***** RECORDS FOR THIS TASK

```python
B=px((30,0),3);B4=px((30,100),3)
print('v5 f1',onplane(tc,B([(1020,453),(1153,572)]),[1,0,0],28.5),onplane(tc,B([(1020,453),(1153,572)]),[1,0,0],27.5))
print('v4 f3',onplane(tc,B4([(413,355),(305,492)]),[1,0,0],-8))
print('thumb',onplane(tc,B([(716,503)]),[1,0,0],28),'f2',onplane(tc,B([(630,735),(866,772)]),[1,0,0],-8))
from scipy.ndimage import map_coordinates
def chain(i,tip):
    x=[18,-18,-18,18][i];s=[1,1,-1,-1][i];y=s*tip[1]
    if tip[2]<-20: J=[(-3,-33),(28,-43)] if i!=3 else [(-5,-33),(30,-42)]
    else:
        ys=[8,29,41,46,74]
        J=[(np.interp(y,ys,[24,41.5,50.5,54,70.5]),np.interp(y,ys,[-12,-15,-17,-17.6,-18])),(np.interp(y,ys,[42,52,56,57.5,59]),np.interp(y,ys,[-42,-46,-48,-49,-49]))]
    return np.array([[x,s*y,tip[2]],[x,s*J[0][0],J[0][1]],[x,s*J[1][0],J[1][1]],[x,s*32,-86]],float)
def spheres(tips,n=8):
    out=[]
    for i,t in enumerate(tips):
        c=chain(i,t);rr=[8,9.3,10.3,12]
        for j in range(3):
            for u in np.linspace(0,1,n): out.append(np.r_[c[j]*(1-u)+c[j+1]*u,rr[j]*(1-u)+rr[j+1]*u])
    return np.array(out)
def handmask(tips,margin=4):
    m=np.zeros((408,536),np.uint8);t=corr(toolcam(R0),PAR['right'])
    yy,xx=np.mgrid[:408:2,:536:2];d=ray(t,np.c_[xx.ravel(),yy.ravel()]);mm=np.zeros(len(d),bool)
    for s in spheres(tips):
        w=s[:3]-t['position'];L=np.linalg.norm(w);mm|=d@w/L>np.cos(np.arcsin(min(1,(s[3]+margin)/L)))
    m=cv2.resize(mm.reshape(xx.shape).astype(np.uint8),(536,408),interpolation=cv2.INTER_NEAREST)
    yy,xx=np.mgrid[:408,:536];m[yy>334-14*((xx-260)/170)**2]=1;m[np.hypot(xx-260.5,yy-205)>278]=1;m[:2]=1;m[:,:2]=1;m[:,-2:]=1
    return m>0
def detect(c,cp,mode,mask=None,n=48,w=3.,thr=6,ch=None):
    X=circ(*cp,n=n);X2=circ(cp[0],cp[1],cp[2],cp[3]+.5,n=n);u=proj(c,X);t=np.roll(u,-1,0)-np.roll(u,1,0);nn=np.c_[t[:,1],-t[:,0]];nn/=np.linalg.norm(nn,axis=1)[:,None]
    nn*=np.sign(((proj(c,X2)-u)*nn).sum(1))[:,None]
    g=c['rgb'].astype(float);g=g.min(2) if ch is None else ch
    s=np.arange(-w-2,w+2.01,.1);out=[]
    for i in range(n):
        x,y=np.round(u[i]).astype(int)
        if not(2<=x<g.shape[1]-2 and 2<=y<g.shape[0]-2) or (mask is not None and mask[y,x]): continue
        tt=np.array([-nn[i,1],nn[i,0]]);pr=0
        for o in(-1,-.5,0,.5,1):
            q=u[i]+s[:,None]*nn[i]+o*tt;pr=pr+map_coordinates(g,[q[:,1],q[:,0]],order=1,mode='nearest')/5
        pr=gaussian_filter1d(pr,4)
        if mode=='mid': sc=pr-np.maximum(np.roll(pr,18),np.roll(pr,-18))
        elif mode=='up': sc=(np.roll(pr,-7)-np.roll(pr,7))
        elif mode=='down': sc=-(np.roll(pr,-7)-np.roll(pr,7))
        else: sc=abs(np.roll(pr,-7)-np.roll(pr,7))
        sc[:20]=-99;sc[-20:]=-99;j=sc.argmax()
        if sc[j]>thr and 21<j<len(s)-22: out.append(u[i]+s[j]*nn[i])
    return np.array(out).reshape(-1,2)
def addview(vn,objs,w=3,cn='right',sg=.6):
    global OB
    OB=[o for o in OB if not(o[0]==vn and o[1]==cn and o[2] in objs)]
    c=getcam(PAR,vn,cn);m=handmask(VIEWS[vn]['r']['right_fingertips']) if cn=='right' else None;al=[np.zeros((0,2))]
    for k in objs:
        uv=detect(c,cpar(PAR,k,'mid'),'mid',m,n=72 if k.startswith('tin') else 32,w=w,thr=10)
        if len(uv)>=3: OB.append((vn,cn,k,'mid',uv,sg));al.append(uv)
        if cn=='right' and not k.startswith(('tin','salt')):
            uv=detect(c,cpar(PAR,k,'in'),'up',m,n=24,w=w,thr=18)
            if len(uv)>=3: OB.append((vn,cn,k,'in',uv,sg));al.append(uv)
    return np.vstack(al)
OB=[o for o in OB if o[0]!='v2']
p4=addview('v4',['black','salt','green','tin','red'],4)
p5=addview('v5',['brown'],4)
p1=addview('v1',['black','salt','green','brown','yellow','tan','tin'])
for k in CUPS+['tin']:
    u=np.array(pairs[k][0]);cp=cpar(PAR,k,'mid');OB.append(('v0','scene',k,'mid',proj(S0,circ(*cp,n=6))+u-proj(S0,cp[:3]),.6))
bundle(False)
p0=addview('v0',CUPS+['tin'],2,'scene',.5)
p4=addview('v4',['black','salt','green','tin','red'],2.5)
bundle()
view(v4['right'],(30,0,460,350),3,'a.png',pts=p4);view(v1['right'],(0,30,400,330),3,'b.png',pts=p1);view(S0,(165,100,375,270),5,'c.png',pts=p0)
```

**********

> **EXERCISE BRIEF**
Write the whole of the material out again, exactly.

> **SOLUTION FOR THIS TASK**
```python
B=px((30,0),3);B4=px((30,100),3)
print('v5 f1',onplane(tc,B([(1020,453),(1153,572)]),[1,0,0],28.5),onplane(tc,B([(1020,453),(1153,572)]),[1,0,0],27.5))
print('v4 f3',onplane(tc,B4([(413,355),(305,492)]),[1,0,0],-8))
print('thumb',onplane(tc,B([(716,503)]),[1,0,0],28),'f2',onplane(tc,B([(630,735),(866,772)]),[1,0,0],-8))
from scipy.ndimage import map_coordinates
def chain(i,tip):
    x=[18,-18,-18,18][i];s=[1,1,-1,-1][i];y=s*tip[1]
    if tip[2]<-20: J=[(-3,-33),(28,-43)] if i!=3 else [(-5,-33),(30,-42)]
    else:
        ys=[8,29,41,46,74]
        J=[(np.interp(y,ys,[24,41.5,50.5,54,70.5]),np.interp(y,ys,[-12,-15,-17,-17.6,-18])),(np.interp(y,ys,[42,52,56,57.5,59]),np.interp(y,ys,[-42,-46,-48,-49,-49]))]
    return np.array([[x,s*y,tip[2]],[x,s*J[0][0],J[0][1]],[x,s*J[1][0],J[1][1]],[x,s*32,-86]],float)
def spheres(tips,n=8):
    out=[]
    for i,t in enumerate(tips):
        c=chain(i,t);rr=[8,9.3,10.3,12]
        for j in range(3):
            for u in np.linspace(0,1,n): out.append(np.r_[c[j]*(1-u)+c[j+1]*u,rr[j]*(1-u)+rr[j+1]*u])
    return np.array(out)
def handmask(tips,margin=4):
    m=np.zeros((408,536),np.uint8);t=corr(toolcam(R0),PAR['right'])
    yy,xx=np.mgrid[:408:2,:536:2];d=ray(t,np.c_[xx.ravel(),yy.ravel()]);mm=np.zeros(len(d),bool)
    for s in spheres(tips):
        w=s[:3]-t['position'];L=np.linalg.norm(w);mm|=d@w/L>np.cos(np.arcsin(min(1,(s[3]+margin)/L)))
    m=cv2.resize(mm.reshape(xx.shape).astype(np.uint8),(536,408),interpolation=cv2.INTER_NEAREST)
    yy,xx=np.mgrid[:408,:536];m[yy>334-14*((xx-260)/170)**2]=1;m[np.hypot(xx-260.5,yy-205)>278]=1;m[:2]=1;m[:,:2]=1;m[:,-2:]=1
    return m>0
def detect(c,cp,mode,mask=None,n=48,w=3.,thr=6,ch=None):
    X=circ(*cp,n=n);X2=circ(cp[0],cp[1],cp[2],cp[3]+.5,n=n);u=proj(c,X);t=np.roll(u,-1,0)-np.roll(u,1,0);nn=np.c_[t[:,1],-t[:,0]];nn/=np.linalg.norm(nn,axis=1)[:,None]
    nn*=np.sign(((proj(c,X2)-u)*nn).sum(1))[:,None]
    g=c['rgb'].astype(float);g=g.min(2) if ch is None else ch
    s=np.arange(-w-2,w+2.01,.1);out=[]
    for i in range(n):
        x,y=np.round(u[i]).astype(int)
        if not(2<=x<g.shape[1]-2 and 2<=y<g.shape[0]-2) or (mask is not None and mask[y,x]): continue
        tt=np.array([-nn[i,1],nn[i,0]]);pr=0
        for o in(-1,-.5,0,.5,1):
            q=u[i]+s[:,None]*nn[i]+o*tt;pr=pr+map_coordinates(g,[q[:,1],q[:,0]],order=1,mode='nearest')/5
        pr=gaussian_filter1d(pr,4)
        if mode=='mid': sc=pr-np.maximum(np.roll(pr,18),np.roll(pr,-18))
        elif mode=='up': sc=(np.roll(pr,-7)-np.roll(pr,7))
        elif mode=='down': sc=-(np.roll(pr,-7)-np.roll(pr,7))
        else: sc=abs(np.roll(pr,-7)-np.roll(pr,7))
        sc[:20]=-99;sc[-20:]=-99;j=sc.argmax()
        if sc[j]>thr and 21<j<len(s)-22: out.append(u[i]+s[j]*nn[i])
    return np.array(out).reshape(-1,2)
def addview(vn,objs,w=3,cn='right',sg=.6):
    global OB
    OB=[o for o in OB if not(o[0]==vn and o[1]==cn and o[2] in objs)]
    c=getcam(PAR,vn,cn);m=handmask(VIEWS[vn]['r']['right_fingertips']) if cn=='right' else None;al=[np.zeros((0,2))]
    for k in objs:
        uv=detect(c,cpar(PAR,k,'mid'),'mid',m,n=72 if k.startswith('tin') else 32,w=w,thr=10)
        if len(uv)>=3: OB.append((vn,cn,k,'mid',uv,sg));al.append(uv)
        if cn=='right' and not k.startswith(('tin','salt')):
            uv=detect(c,cpar(PAR,k,'in'),'up',m,n=24,w=w,thr=18)
            if len(uv)>=3: OB.append((vn,cn,k,'in',uv,sg));al.append(uv)
    return np.vstack(al)
OB=[o for o in OB if o[0]!='v2']
p4=addview('v4',['black','salt','green','tin','red'],4)
p5=addview('v5',['brown'],4)
p1=addview('v1',['black','salt','green','brown','yellow','tan','tin'])
for k in CUPS+['tin']:
    u=np.array(pairs[k][0]);cp=cpar(PAR,k,'mid');OB.append(('v0','scene',k,'mid',proj(S0,circ(*cp,n=6))+u-proj(S0,cp[:3]),.6))
bundle(False)
p0=addview('v0',CUPS+['tin'],2,'scene',.5)
p4=addview('v4',['black','salt','green','tin','red'],2.5)
bundle()
view(v4['right'],(30,0,460,350),3,'a.png',pts=p4);view(v1['right'],(0,30,400,330),3,'b.png',pts=p1);view(S0,(165,100,375,270),5,'c.png',pts=p0)
```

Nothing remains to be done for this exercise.